Jesus knows what it is to be human in this hurt and broken world, and he is very proactive in initiating acts of grace in our lives. Sadly, just like the man in John 5, we are also often slow to respond.
At first glance, John 5:1-18 looks like any other healing narrative in the Gospels. Someone gets healed by Jesus, it’s a miracle, and the authorities aren’t happy. But in John’s Gospel the writer is more sparing in his choice of healing stories – one child, one invalid, one blind man, and one dead man. So maybe the story in John 5 is intended to highlight more for us readers than “just another healing”.
John chapter 5 is a strategically placed narrative in the flow of the book as a whole. But then comes chapter 5 and an incident that seems to spark tensions that will rumble through the next chapters, and the next twelve months, right up to the Passion Week when Jesus died.
In other healing stories we see desperate people crying out to get Jesus’ attention, or going to great lengths to get close to him. But in John 5 we see Jesus making all the moves. He initiates a healing with someone who doesn’t know who he is. And from a human perspective, the response he gets is not great. This wasn’t a situation where Jesus chose a person he knew would respond well to him!

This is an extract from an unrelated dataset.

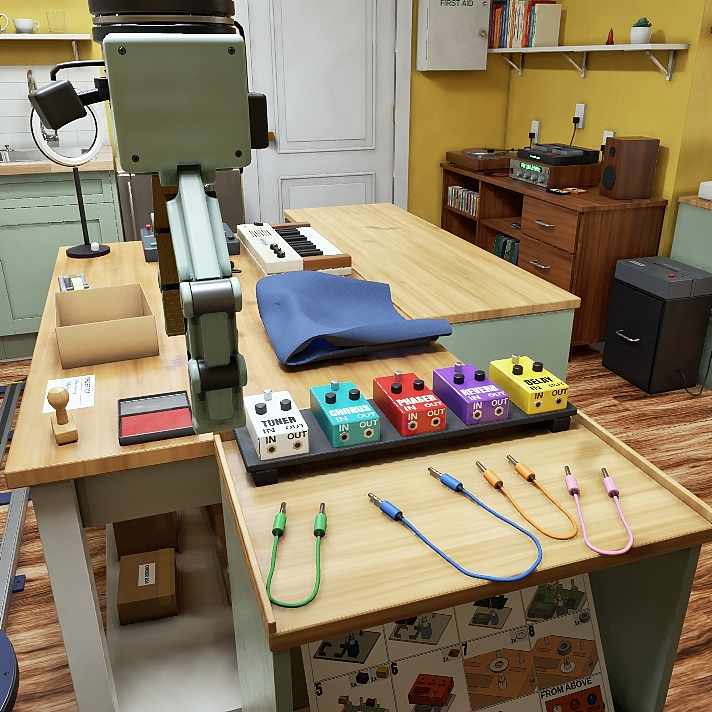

Notice the three moves that Jesus makes in this story, because he still makes those moves today:
1. Jesus initiates meeting the need of a hurting and broken man.

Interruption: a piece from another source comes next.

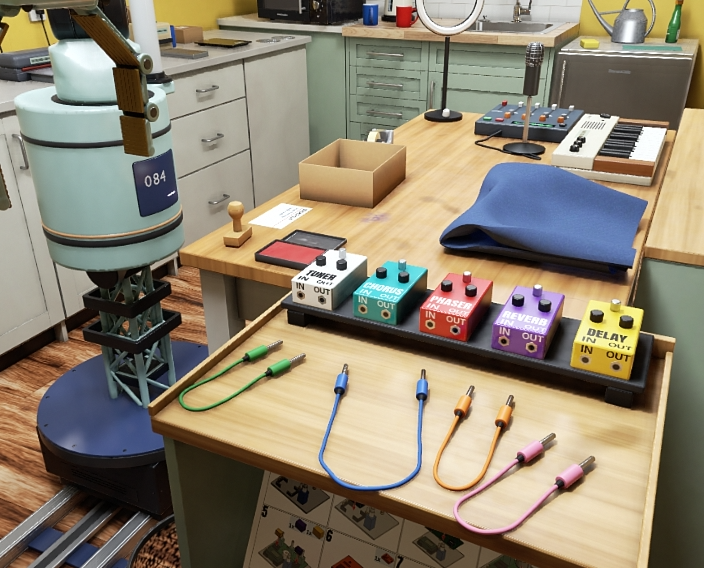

In verses 6-8 Jesus approaches the man and asks if he would like to be healed. As soon as the man has given his excuses for not being healed, Jesus simply tells him to get up, take up his bed, and walk.

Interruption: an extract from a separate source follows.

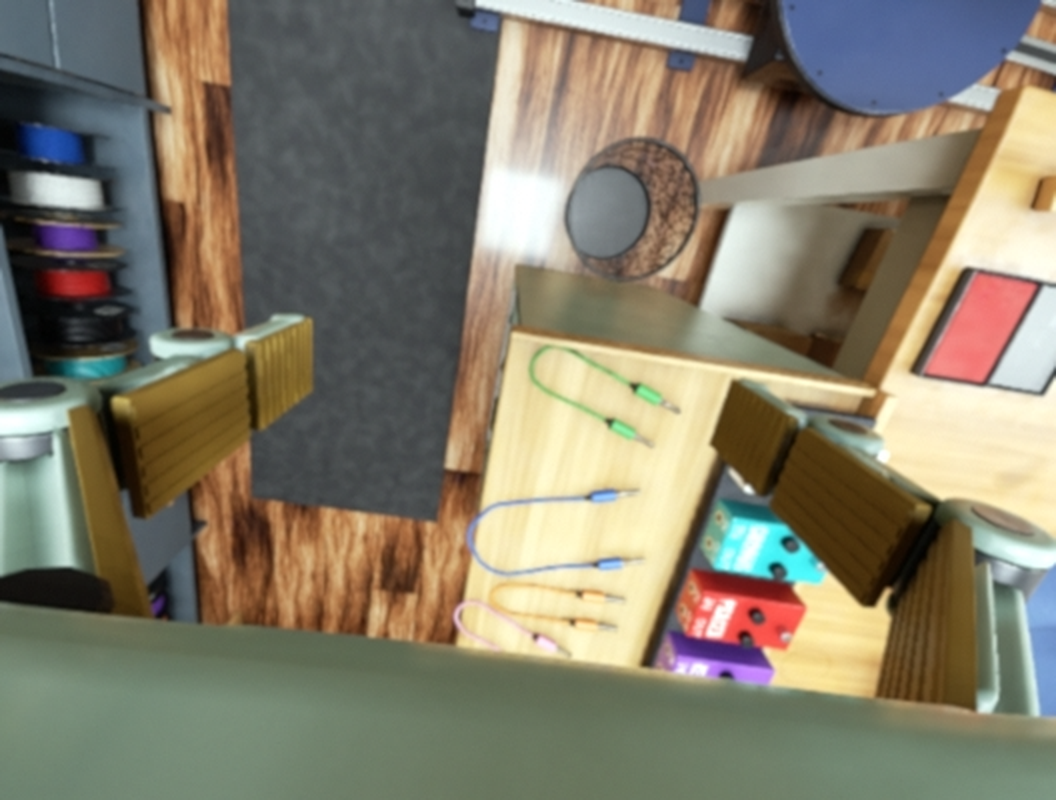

2. Jesus initiates confronting the man over his deeper issue.
The man is accused of breaking the Sabbath in verses 9-13, but he doesn’t know who it was that healed him. (Don’t miss the delight of the authorities at the blessing of the miracle that had taken place! Actually, we are so used to their reaction that it doesn’t register with us anymore, but it should!) Then, in verse 14, Jesus finds the man and confronts him over his sin. We don’t know whether this is referring to lifelong sin, general sin, specific sin, or even the sin he was contemplating, but nevertheless, Jesus knows that he needs more than functioning legs.